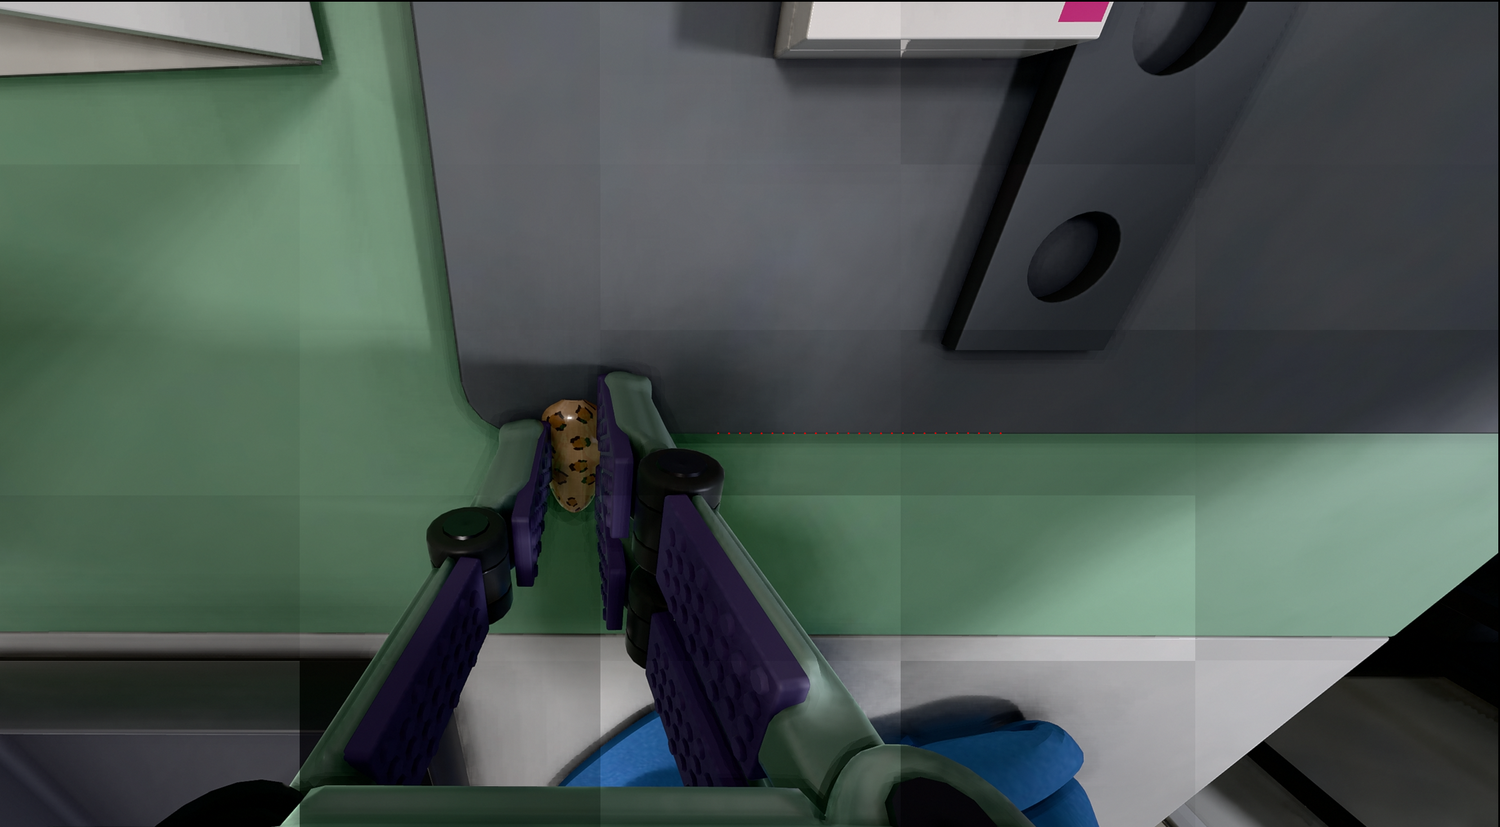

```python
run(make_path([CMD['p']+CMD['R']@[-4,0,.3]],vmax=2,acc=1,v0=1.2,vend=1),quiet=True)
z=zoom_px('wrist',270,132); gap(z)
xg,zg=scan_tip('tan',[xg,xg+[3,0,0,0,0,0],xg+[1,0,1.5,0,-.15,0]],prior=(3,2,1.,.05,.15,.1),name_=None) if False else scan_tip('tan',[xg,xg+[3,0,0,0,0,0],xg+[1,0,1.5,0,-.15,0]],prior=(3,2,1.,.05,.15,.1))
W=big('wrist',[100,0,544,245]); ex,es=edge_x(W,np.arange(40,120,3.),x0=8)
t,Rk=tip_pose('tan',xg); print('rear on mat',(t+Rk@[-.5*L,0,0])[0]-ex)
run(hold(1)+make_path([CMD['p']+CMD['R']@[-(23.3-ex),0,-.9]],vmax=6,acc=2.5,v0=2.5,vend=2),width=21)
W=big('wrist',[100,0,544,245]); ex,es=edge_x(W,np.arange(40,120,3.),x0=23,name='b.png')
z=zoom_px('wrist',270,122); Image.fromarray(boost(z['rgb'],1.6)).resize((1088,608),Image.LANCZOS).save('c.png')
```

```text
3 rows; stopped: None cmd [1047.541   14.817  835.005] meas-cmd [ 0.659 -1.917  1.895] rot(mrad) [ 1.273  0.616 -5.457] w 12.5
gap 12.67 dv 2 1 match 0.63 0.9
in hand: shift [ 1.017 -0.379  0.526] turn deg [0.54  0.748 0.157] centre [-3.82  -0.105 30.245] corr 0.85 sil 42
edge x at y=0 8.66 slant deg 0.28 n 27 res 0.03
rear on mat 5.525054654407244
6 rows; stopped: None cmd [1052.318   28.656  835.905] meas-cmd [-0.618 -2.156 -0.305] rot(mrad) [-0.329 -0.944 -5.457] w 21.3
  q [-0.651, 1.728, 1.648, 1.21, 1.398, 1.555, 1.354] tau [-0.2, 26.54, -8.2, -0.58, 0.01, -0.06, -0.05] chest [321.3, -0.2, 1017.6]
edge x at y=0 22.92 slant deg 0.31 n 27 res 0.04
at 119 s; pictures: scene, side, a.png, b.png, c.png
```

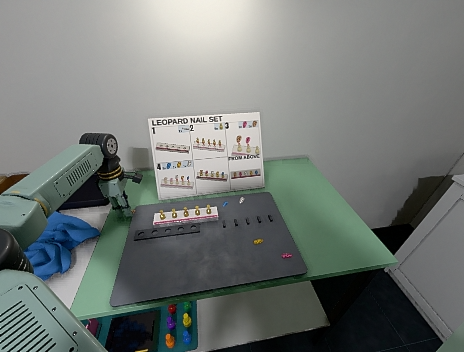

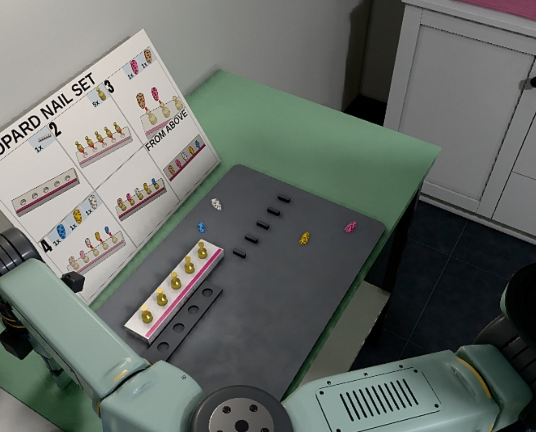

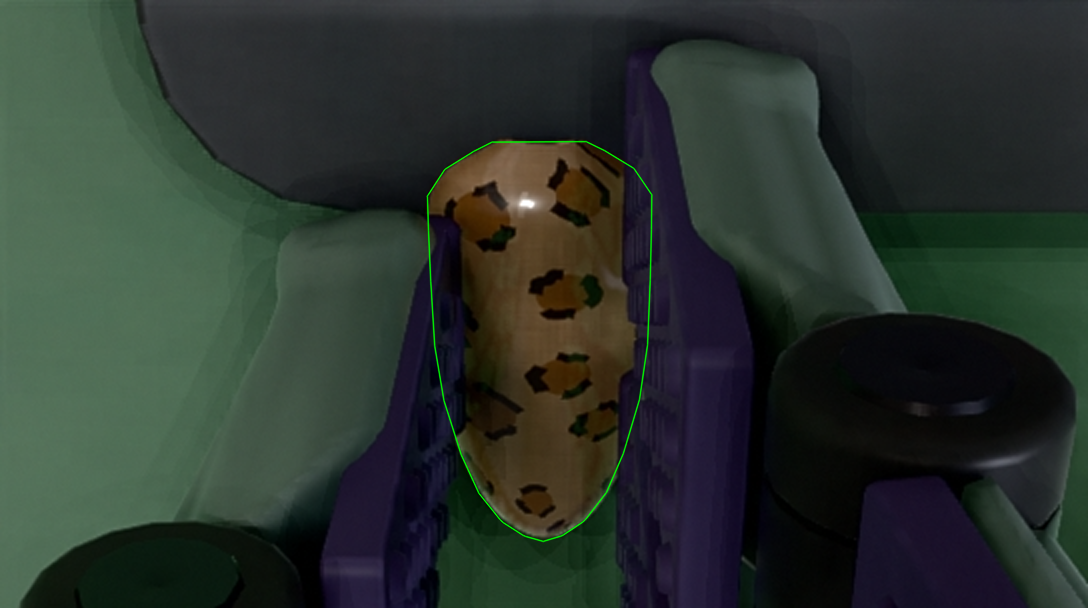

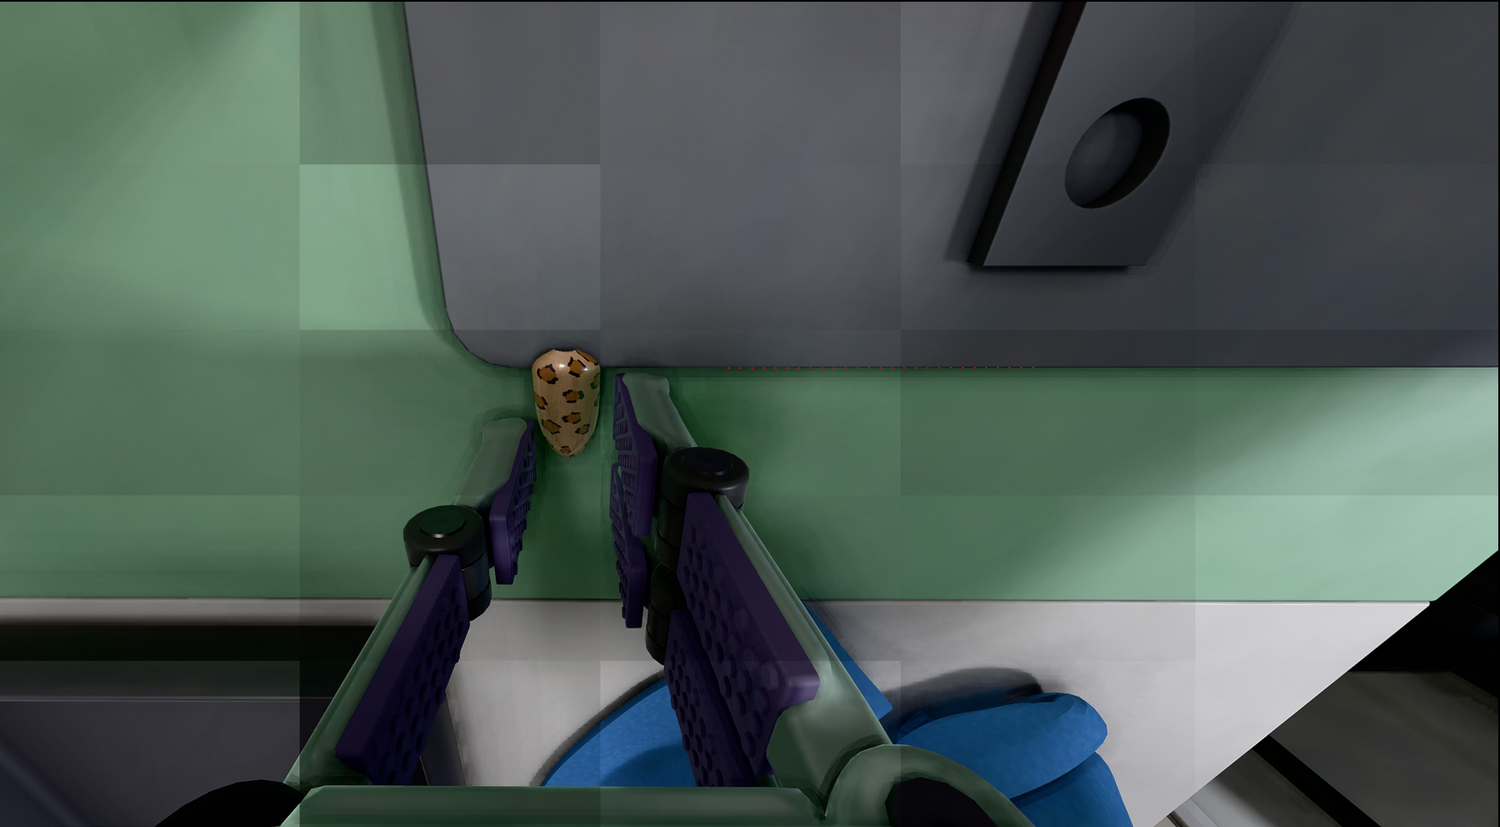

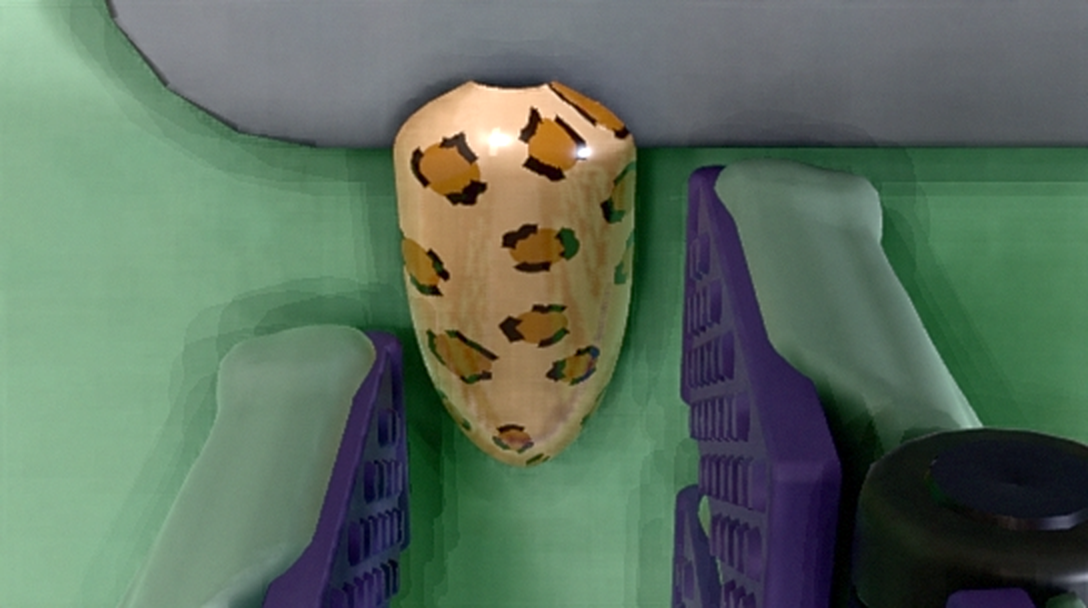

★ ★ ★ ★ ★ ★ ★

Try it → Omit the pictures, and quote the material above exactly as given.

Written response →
```python
run(make_path([CMD['p']+CMD['R']@[-4,0,.3]],vmax=2,acc=1,v0=1.2,vend=1),quiet=True)
z=zoom_px('wrist',270,132); gap(z)
xg,zg=scan_tip('tan',[xg,xg+[3,0,0,0,0,0],xg+[1,0,1.5,0,-.15,0]],prior=(3,2,1.,.05,.15,.1),name_=None) if False else scan_tip('tan',[xg,xg+[3,0,0,0,0,0],xg+[1,0,1.5,0,-.15,0]],prior=(3,2,1.,.05,.15,.1))
W=big('wrist',[100,0,544,245]); ex,es=edge_x(W,np.arange(40,120,3.),x0=8)
t,Rk=tip_pose('tan',xg); print('rear on mat',(t+Rk@[-.5*L,0,0])[0]-ex)
run(hold(1)+make_path([CMD['p']+CMD['R']@[-(23.3-ex),0,-.9]],vmax=6,acc=2.5,v0=2.5,vend=2),width=21)
W=big('wrist',[100,0,544,245]); ex,es=edge_x(W,np.arange(40,120,3.),x0=23,name='b.png')
z=zoom_px('wrist',270,122); Image.fromarray(boost(z['rgb'],1.6)).resize((1088,608),Image.LANCZOS).save('c.png')
```

```text
3 rows; stopped: None cmd [1047.541   14.817  835.005] meas-cmd [ 0.659 -1.917  1.895] rot(mrad) [ 1.273  0.616 -5.457] w 12.5
gap 12.67 dv 2 1 match 0.63 0.9
in hand: shift [ 1.017 -0.379  0.526] turn deg [0.54  0.748 0.157] centre [-3.82  -0.105 30.245] corr 0.85 sil 42
edge x at y=0 8.66 slant deg 0.28 n 27 res 0.03
rear on mat 5.525054654407244
6 rows; stopped: None cmd [1052.318   28.656  835.905] meas-cmd [-0.618 -2.156 -0.305] rot(mrad) [-0.329 -0.944 -5.457] w 21.3
  q [-0.651, 1.728, 1.648, 1.21, 1.398, 1.555, 1.354] tau [-0.2, 26.54, -8.2, -0.58, 0.01, -0.06, -0.05] chest [321.3, -0.2, 1017.6]
edge x at y=0 22.92 slant deg 0.31 n 27 res 0.04
at 119 s; pictures: scene, side, a.png, b.png, c.png
```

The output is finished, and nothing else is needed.